American journalist (1929–2018)

Nicholas von Hoffman (October 16, 1929 – February 1, 2018) was an American journalist and author. He first worked as a community organizer for Saul Alinsky in Chicago for ten years from 1953 to 1963. Later, Von Hoffman wrote for The Washington Post, and most notably, was a commentator on the CBS Point-Counterpoint segment for 60 Minutes, from which Don Hewitt fired him in 1974. von Hoffman was also a columnist for The Huffington Post.

==Life and career==
A native New Yorker of German and Russian descent, von Hoffman was born to Anna L. Bruenn, a dentist, and Carl von Hoffman, an explorer and adventurer. Von Hoffman never attended college. In the 1950s, he worked on the research staff of the Industrial Relations Center of the University of Chicago, and then for Saul Alinsky as a field representative of the Industrial Areas Foundation in Chicago, where his best known role was as lead organizer for The Woodlawn Organization.

Ben Bradlee, former editor of The Washington Post, hired von Hoffman from the Chicago Daily News. While at the Post, he wrote a column for the paper's Style section. In her memoirs, Katharine Graham, then the newspaper's publisher, wrote of him: "My life would have been a lot simpler had Nicholas von Hoffman not appeared in the paper." She added that "I firmly believed that he belonged at the Post".

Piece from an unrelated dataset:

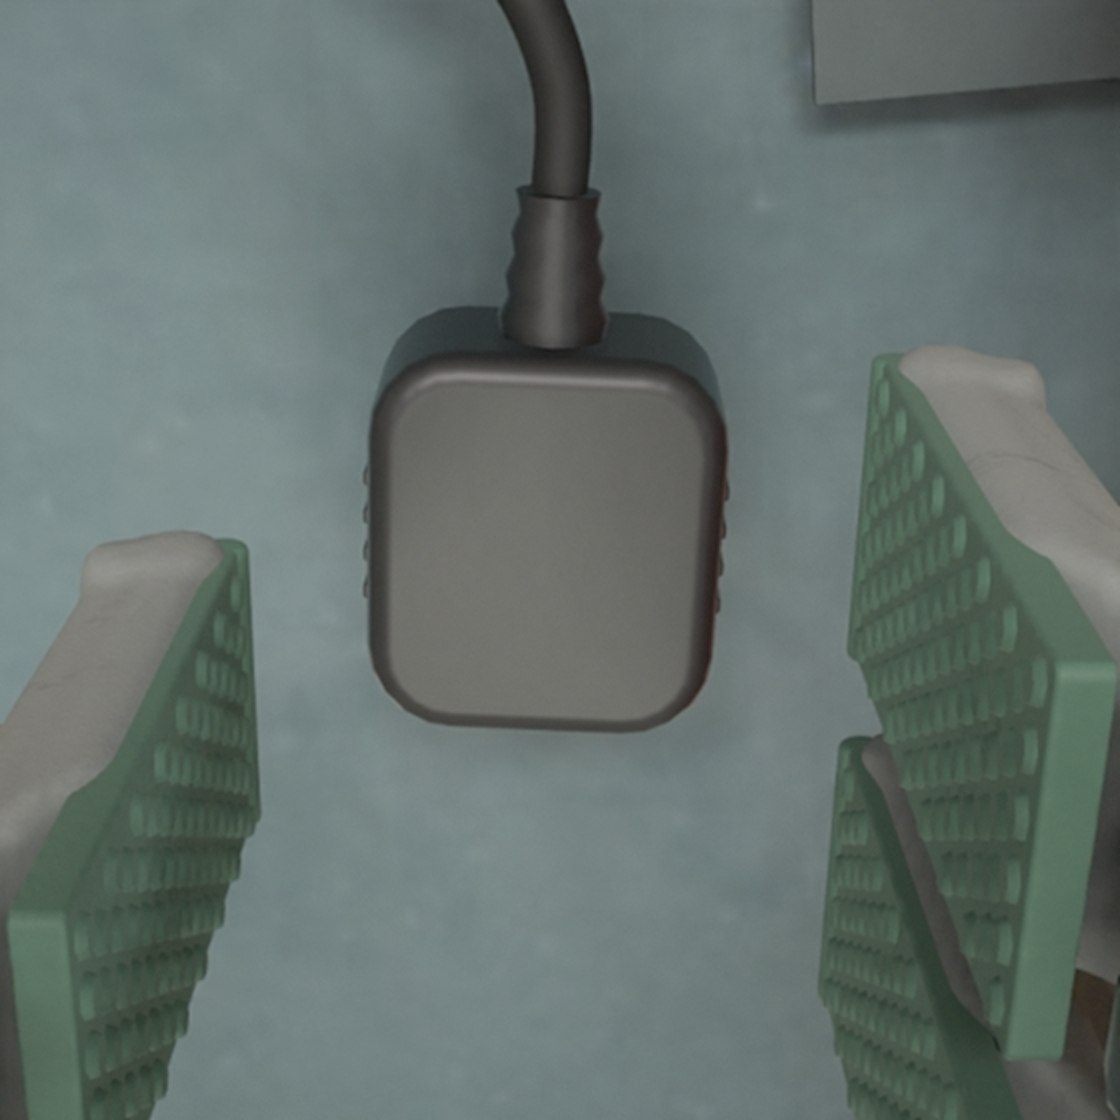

Beginning in 1979 and continuing through the 1980s, von Hoffman recorded over two-hundred radio commentaries, audio op-eds in the sardonic style he used on 60 Minutes. These commentaries were broadcast on the nationally syndicated daily radio program, Byline, which was sponsored by the Cato Institute. Subjects of von Hoffman's audio op-eds included the 1984 Democratic primary candidates, the Reagan administration's foreign policy in Central America and the Middle East, and the cynical, self-serving misuse of language by politicians.

Von Hoffman wrote more than a dozen books, notably: Capitalist Fools: Tales of American Business, from Carnegie to Forbes to the Milken Gang (1992), Citizen Cohn (1988), a biography of Roy Cohn, which was made into an HBO movie, and Hoax: Why Americans Are Suckered by White House Lies (2004). Von Hoffman also wrote a libretto for Deborah Drattell's Nicholas and Alexandra for the Los Angeles Opera which was performed in the 2003–2004 season under the direction of Plácido Domingo. Between April 2007 and February 2008, starting with an article about soaking the rich to pay for George W. Bush's Iraq War, he was a columnist for the New York Observer.

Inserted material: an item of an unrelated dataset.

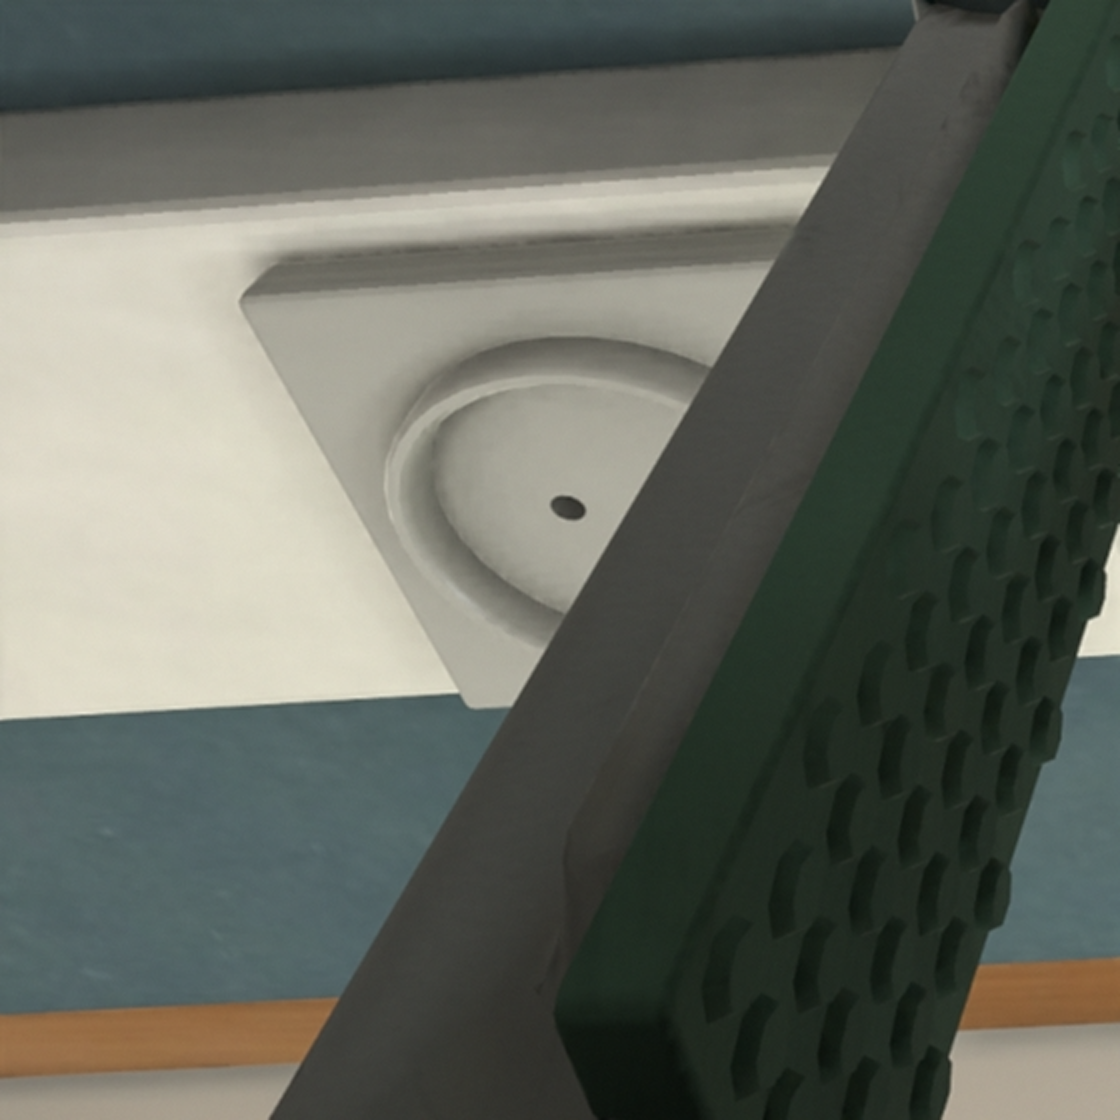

Von Hoffman was fired by Don Hewitt for referring to President Richard Nixon, at the height of the Watergate scandal, as "the dead mouse on the kitchen floor of America, and the only question now is who's going to pick him up by his tail and throw him in the garbage." His collaborations, both literary and otherwise, with Doonesbury cartoonist Garry Trudeau are worth noting, in particular the 1976 book Tales From the Margaret Mead Taproom. In this book, he recounted his adventures in American Samoa with Trudeau and actress Elizabeth Ashley, as they and several others experienced life in the American territory, which Trudeau had lampooned in a series of Doonesbury strips involving Uncle Duke's adventures as the territory's appointed governor. He also wrote for the Architectural Digest.

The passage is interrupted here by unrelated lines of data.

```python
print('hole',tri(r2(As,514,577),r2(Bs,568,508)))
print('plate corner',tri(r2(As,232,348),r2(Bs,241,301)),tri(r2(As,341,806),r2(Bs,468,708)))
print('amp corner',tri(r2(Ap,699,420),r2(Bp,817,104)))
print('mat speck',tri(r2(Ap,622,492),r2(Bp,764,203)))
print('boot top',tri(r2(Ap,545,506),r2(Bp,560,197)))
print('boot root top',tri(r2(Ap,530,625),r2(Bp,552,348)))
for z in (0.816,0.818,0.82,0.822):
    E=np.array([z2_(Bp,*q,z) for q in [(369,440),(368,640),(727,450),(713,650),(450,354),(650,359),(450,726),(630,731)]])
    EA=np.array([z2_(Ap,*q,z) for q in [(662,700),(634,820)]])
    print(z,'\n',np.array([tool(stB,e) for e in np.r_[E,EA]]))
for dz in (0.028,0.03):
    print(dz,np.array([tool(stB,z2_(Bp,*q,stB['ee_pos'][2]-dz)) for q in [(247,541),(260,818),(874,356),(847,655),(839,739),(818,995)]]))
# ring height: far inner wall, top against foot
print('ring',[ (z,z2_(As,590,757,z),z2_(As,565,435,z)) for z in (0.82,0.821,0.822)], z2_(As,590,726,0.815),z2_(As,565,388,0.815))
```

Von Hoffman died on February 1, 2018, and was survived by three sons: Alexander von Hoffman, a noted historian; Aristodemos, who works in intelligence; and Constantine, also a journalist.

==Works==
(partial list)
- The Multiversity: A Personal Report on What Happens to Today's Students at American Universities
- We Are the People Our Parents Warned Us Against
- Mississippi Notebook
- Two, Three, Many More
- Organized Crimes
- Citizen Cohn (Doubleday, 1988)
- Capitalist Fools: Tales of American Business, from Carnegie to Forbes to the Milken Gang
- Hoax: Why Americans Are Suckered by White House Lies
- Geneva (play)
- Radical: A Portrait of Saul Alinsky (Nation Books, July 2010)

==In popular culture==
In 1988, fictional presidential candidate Jack Tanner named von Hoffman as his pick for Chairman of the Federal Reserve Board in Robert Altman's HBO series Tanner '88.